Figure 2. Caspase-3 is increased during differentiation and is essential for proper differentiation of ES cells.

(A) Western blot analysis of protein lysates from ES cells stimulated to differentiate with RA for the indicated times. The Western blot membranes were probed with an antibody that specifically recognizes only active Caspase-3. MEF, mouse embryonic fibroblasts. (B) Alkaline phosphatase staining of ES cell colonies stimulated with RA (1 µM/ml) or coincubated with RA and the pan-Caspase blocking peptide VAD.fmk (100 µM) after 3 days. Cells incubated with leukemia inhibitory factor (LIF) served as controls. The majority of colonies lost staining due to differentiation, whereas coincubation with VAD prevented differentiation. Magnification, 10X. (C) Casp3 heterozygous (+/−) and knockout (−/−) ES cells were stimulated with RA (1 µM) for 3 days and stained for alkaline phosphatase. Casp3^+/− ES cells differentiated, whereas the majority of Casp3^−/− ES cells did not (10X).
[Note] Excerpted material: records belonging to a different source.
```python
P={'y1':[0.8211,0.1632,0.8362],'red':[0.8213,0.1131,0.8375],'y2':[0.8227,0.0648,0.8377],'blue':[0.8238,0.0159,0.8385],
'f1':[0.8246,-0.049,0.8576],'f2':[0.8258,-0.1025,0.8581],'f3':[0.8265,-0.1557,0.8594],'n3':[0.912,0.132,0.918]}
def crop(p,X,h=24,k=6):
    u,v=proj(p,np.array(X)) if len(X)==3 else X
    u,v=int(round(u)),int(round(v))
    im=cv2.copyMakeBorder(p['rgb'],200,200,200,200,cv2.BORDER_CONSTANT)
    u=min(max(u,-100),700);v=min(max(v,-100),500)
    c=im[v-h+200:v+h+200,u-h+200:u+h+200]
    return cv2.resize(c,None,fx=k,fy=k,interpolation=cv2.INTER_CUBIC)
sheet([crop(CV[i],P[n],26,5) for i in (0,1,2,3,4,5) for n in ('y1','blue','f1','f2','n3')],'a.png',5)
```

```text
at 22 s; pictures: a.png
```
Controls were cells incubated without LIF (D, left) Quantification of colonies shown in panel B as described in Experimental Procedures. Mean values are shown. (D, right) Quantification of colonies shown in panel C. Mean values are shown. (E) Casp3^+/− and Casp3^−/− ES cells were injected into immunocompromised nude mice, and the resultant tumors were analyzed histologically. Typical aspects of Casp3^+/− and of Casp3^−/− tumors included derivatives from all three germ layers within a teratoma or immature and undifferentiated cells, respectively.